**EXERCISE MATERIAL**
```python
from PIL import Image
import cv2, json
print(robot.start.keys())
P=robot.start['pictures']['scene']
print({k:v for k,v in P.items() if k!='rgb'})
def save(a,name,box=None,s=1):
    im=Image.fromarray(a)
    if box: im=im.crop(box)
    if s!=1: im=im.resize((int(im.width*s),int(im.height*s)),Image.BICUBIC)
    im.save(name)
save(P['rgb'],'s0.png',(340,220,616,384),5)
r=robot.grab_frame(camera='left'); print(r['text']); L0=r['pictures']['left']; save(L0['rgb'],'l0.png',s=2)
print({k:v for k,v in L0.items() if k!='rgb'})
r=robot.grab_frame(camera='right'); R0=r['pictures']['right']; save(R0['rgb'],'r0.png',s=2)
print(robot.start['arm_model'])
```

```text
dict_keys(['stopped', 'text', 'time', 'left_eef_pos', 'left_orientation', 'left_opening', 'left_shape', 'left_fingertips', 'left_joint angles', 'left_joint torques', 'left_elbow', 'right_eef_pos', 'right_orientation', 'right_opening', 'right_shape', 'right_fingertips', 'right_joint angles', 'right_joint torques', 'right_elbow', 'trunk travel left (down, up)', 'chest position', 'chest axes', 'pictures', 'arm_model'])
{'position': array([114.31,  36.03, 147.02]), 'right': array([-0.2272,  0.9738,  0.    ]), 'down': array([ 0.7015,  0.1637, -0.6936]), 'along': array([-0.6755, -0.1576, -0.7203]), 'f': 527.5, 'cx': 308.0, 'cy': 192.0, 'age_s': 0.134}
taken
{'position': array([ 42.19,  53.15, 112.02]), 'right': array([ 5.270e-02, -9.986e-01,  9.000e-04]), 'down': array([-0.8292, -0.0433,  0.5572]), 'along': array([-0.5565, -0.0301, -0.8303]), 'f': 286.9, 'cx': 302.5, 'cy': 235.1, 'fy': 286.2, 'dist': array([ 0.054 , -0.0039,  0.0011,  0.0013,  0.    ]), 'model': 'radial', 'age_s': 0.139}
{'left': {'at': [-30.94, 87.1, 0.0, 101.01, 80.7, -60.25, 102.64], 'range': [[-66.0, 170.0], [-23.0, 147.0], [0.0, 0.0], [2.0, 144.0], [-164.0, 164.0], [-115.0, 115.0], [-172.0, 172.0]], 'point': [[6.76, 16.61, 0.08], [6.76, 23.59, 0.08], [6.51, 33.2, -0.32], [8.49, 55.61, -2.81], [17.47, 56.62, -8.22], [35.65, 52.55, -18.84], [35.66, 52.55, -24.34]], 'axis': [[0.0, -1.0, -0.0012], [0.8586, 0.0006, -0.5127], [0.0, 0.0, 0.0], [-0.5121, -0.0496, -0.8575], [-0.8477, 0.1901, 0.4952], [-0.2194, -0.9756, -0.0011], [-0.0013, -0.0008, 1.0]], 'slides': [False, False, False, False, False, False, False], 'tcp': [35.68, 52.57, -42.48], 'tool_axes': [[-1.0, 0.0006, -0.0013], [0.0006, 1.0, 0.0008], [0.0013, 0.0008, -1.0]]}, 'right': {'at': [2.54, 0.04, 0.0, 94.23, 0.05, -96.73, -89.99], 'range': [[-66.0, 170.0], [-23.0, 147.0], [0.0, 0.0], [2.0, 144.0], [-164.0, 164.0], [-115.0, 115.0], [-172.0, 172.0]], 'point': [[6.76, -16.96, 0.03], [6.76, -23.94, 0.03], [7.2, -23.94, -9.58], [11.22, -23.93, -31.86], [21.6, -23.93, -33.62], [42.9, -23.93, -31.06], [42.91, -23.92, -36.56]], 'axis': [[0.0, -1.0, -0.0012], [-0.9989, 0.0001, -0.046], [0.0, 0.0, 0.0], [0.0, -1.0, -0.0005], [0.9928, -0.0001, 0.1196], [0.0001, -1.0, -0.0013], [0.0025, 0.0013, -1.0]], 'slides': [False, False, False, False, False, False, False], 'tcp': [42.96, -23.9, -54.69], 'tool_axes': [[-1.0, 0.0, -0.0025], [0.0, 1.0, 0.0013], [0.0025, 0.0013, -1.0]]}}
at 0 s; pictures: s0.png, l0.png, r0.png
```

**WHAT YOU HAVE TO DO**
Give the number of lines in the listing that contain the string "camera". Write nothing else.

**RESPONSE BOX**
2